A quantum mechanical treatment of low frequency noise in high-K NMOS transistors with ultra-thin gate dielectrics

Abstract

Our paper presents a quantum mechanical treatment of low-frequency noise in scaled NMOS transistors to extend the “unified” noise model and includes remote Coulomb scattering and surface roughness – the latter is a new consideration in the theory. Our experimental work focuses on scaled NMOS devices with a composite dielectric consisting of a 0.5nm SiO2 covered with a high-K, 1.6nm HfO2 with a metal gate. In the past, Coulomb scattering was assumed to arise from trapping centers located at the Si–SiO2 interface; however, this cannot give rise to a 1/f noise spectrum. We model remote Coulomb scattering into the dielectric film as traps in these films easily lie within a tunneling distance from the interface. This approach explains the decrease in the Coulomb scattering parameter (α) as a function of gate voltage.
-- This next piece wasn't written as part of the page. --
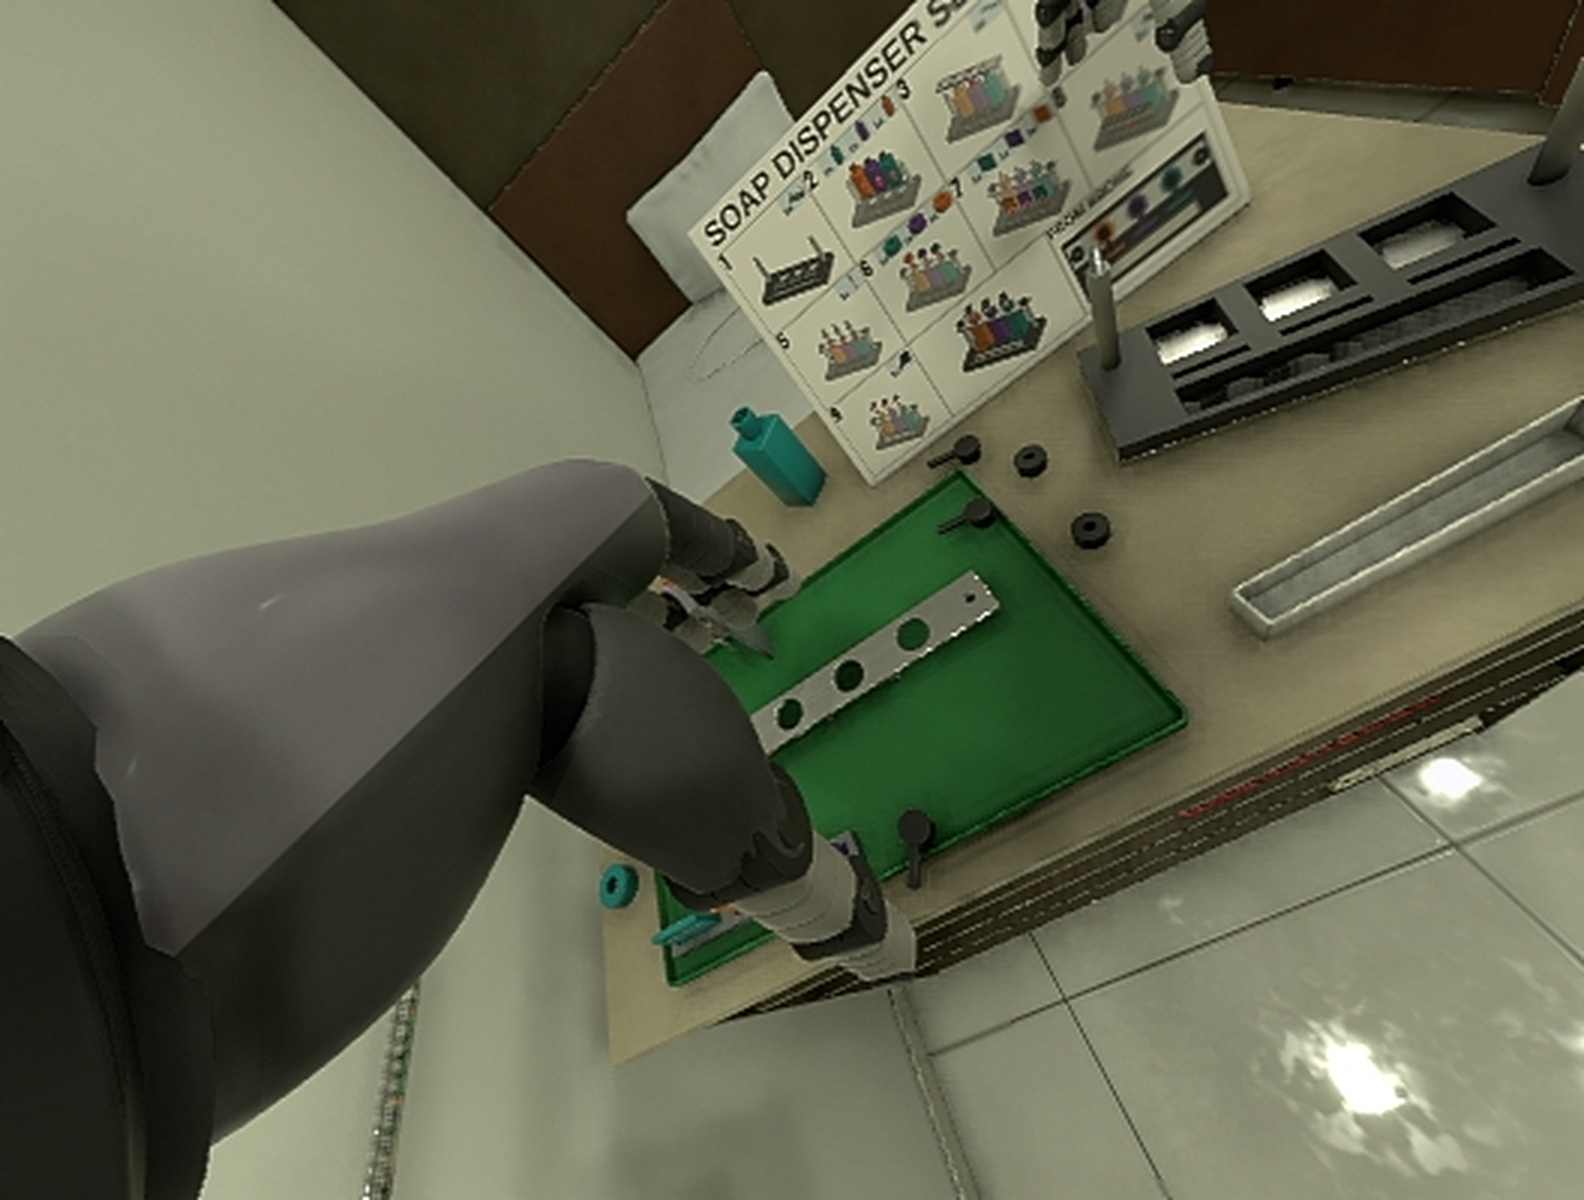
In addition, we introduce surface roughness scattering through fluctuations in the normal electric field due to fluctuations in the free carrier density with a surface scattering parameter (β) proportional to the SPICE surface roughness parameter, θS. Good agreement is obtained between our model and experimental results for both IDS–VGS and the power spectral density, SId, characteristics in very strong inversion region where surface quantization of the 2D subbands is strong.